Choosing Supt Dave Taylor to head the Garda press office was one of the worst mistakes of his life, the former commissioner Martin Callinan has said.
Supt Taylor’s claim that in 2013 Mr Callinan ordered him to conduct a smear campaign against the Garda whistleblower Sgt Maurice McCabe – with the knowledge of the deputy commissioner at the time, Nóirín O’Sullivan – is one of the main issues being investigated by the Disclosures Tribunal, under the chairmanship of Mr Justice Peter Charleton. Mr Callinan and Ms O’Sullivan have both rejected the claim.
As the former commissioner was finishing his evidence today, after three days in the witness box, Mr Justice Charleton suggested that the decision to appoint Supt Taylor must be “one of the worst mistakes of your life”. “I absolutely agree with you,” Mr Callinan responded. He said he had looked at Supt Taylor’s experience and “thought he would be a good choice. The rest, as they say, is history”.
Over four days of evidence last week Supt Taylor insisted he had been ordered to smear Sgt McCabe, but he was unable to give the tribunal any details about briefings he said he gave to 11 named journalists. None have come forward to confirm that Supt Taylor briefed them against the Garda whistleblower. Some of the journalists he named have said he did not brief them.

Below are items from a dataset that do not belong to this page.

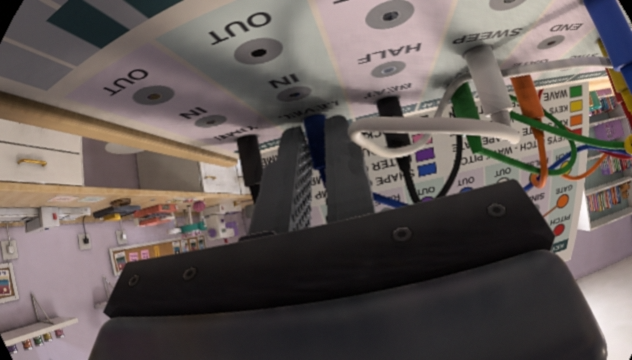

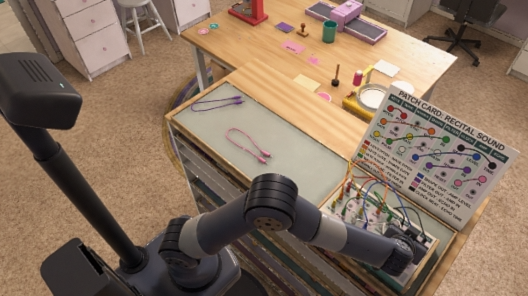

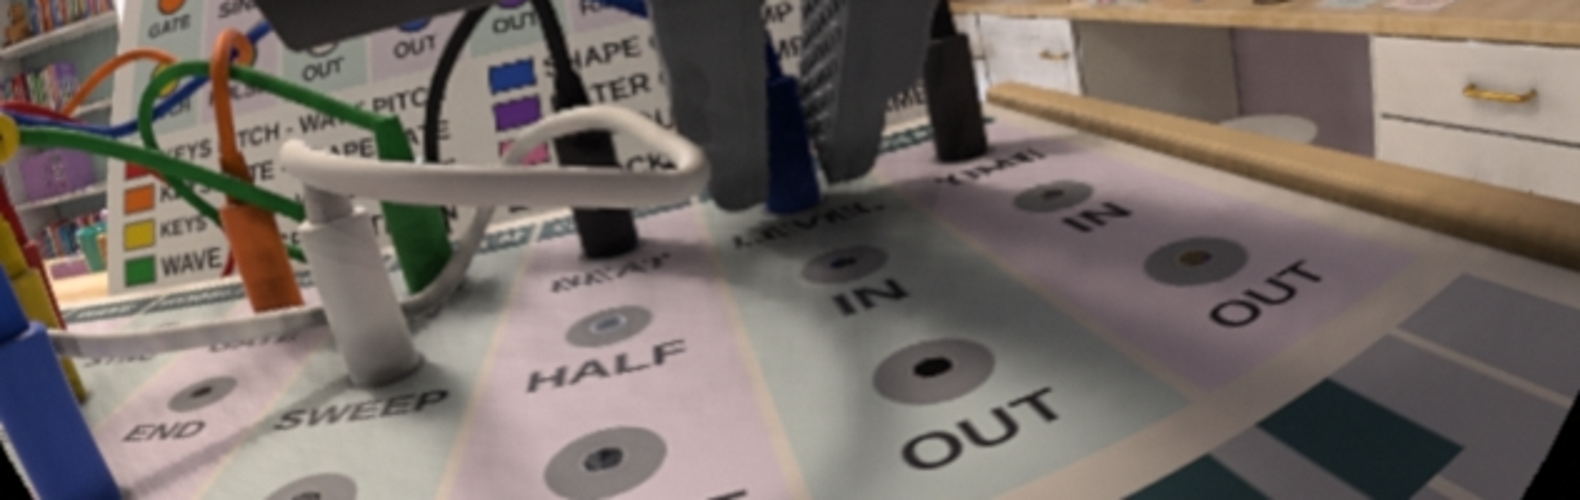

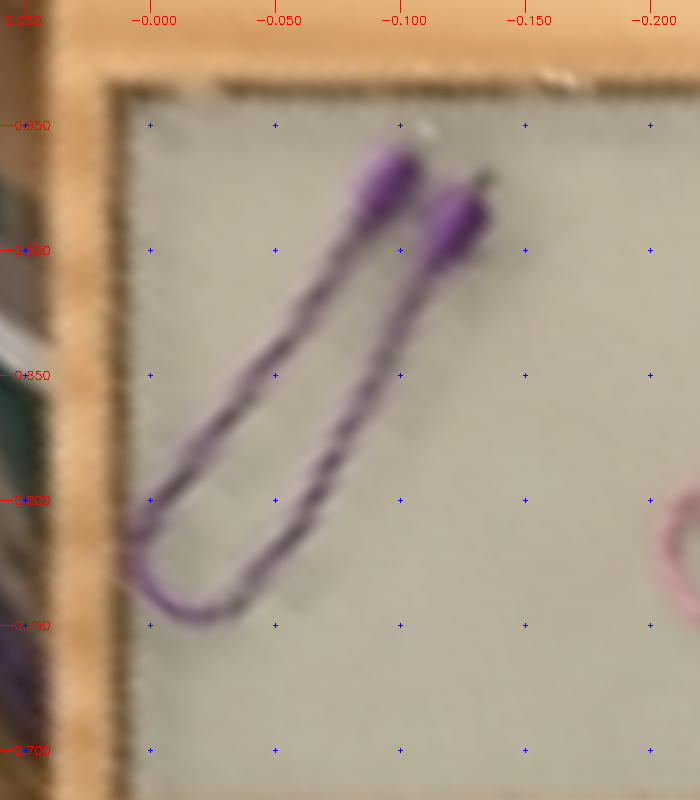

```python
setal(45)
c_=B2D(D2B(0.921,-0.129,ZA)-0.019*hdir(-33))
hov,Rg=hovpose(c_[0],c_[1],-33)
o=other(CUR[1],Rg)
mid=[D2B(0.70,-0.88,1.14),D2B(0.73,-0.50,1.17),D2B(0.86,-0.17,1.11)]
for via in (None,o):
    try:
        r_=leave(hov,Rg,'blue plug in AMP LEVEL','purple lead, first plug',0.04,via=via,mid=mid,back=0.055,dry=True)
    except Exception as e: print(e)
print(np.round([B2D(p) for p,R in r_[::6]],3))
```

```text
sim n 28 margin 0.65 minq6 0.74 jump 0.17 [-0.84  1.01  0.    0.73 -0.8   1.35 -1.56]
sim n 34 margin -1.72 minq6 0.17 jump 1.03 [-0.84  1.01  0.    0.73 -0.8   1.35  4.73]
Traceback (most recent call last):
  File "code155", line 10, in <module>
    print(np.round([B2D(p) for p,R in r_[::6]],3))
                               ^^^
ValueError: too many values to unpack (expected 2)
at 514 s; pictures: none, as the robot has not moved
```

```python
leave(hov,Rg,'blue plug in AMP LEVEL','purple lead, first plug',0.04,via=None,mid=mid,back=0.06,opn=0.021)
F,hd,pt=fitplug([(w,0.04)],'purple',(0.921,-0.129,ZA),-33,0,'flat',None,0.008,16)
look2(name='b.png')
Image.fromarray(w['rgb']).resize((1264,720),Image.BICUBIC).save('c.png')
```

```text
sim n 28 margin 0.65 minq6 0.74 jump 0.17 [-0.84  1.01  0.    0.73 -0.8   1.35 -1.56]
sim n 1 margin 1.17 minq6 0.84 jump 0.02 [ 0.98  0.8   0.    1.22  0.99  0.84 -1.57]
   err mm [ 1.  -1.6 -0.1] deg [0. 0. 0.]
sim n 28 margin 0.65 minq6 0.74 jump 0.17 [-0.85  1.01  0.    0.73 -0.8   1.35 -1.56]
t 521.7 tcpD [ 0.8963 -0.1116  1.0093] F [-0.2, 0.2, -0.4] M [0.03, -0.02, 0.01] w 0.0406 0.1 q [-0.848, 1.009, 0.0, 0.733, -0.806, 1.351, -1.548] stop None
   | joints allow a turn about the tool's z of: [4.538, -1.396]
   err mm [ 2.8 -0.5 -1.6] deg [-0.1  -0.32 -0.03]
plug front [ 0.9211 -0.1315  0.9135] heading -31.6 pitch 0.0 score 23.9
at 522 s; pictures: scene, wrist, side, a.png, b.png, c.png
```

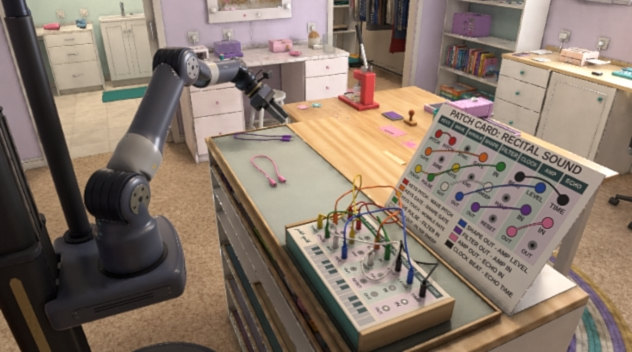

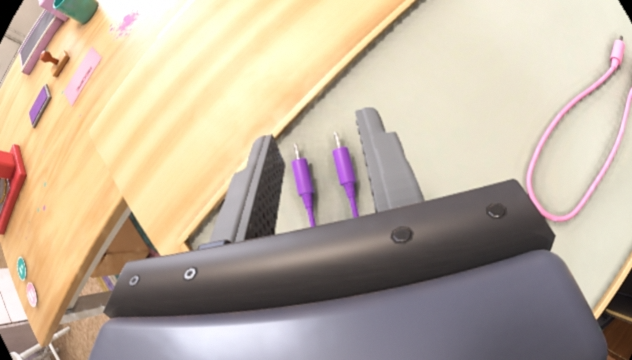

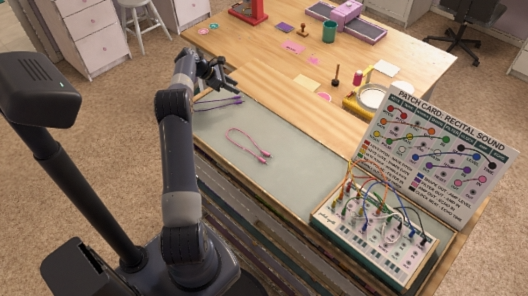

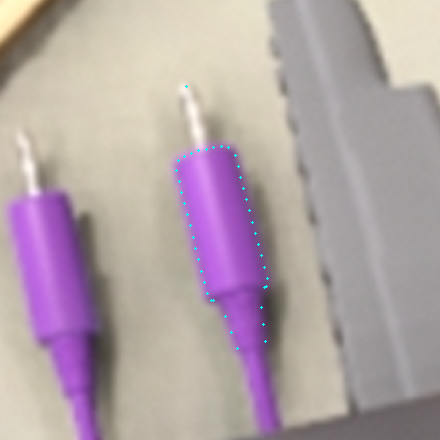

During his evidence Mr Callinan described as crazy an allegation made against him by the Fianna Fáil TD John McGuinness. Mr McGuinness has told the tribunal that Mr Callinan told him the sergeant had sexually abused his own family. Mr Callinan said he never made any such comment during a meeting in a car park at Newlands Cross, on the outskirts of Dublin, in January 2014. Mr Callinan questioned the accuracy of a note of the conversation made by Mr McGuinness, who has said he wrote it soon after leaving the meeting.
Mr Callinan said he found it disconcerting that Mr McGuinness met Sgt McCabe and Supt Taylor before making his statement to the tribunal. But, he said, he was not saying Sgt McCabe had asked the TD to lie to it.
The former commissioner asked why Mr McGuinness did not report the alleged conversation at the time to the then taoiseach or government, or to the O’Higgins commission, which was established to investigate matters linked to Sgt McCabe and his whistleblowing.
"He very definitely had a duty to bring this to the attention of the government," Mr Callinan told Michael McDowell SC, for Sgt McCabe. "This is the commissioner of An Garda Síochána making that type of very serious complaint, and he decides to sit on his hands," he said. "It is beyond my comprehension."
‘Vindictiveness’
He said the alleged comment would have been relevant to the work of the O’Higgins commission, as it would have indicated “vindictiveness” against Sgt McCabe.
Mr McDowell said that four people who could not possibly have colluded together had given evidence of separate conversations in which they said Mr Callinan had “very seriously attacked” the character of Sgt McCabe. “How could that happen?” Mr McDowell asked.
Mr Callinan said the conversations did not involve the comments it was being alleged he made. Three of the disputed conversations took place in Leinster House on January 23rd, 2014, the day before the meeting in the Newlands Cross car park.
A further disputed conversation, with the RTÉ journalist Philip Boucher-Hayes, took place in December 2013. The others were with the Comptroller and Auditor General, Seamus McCarthy, and the Fine Gael TD John Deasy.
Asked by Darren Lehane, for Mr McGuinness, what he thought might be the deputy’s motive for giving false evidence to the tribunal, Mr Callinan replied: “I can’t answer that, chairman. That’s for him and his maker. I am happy that I am going to mine knowing that I’m telling the truth here.”
Mr Lehane said the former commissioner had “spun a web of lies” about his interactions with Mr McGuinness. Mr Callinan said this was “absolutely untrue”.
The tribunal has adjourned until Tuesday, when Ms O’Sullivan is to give evidence.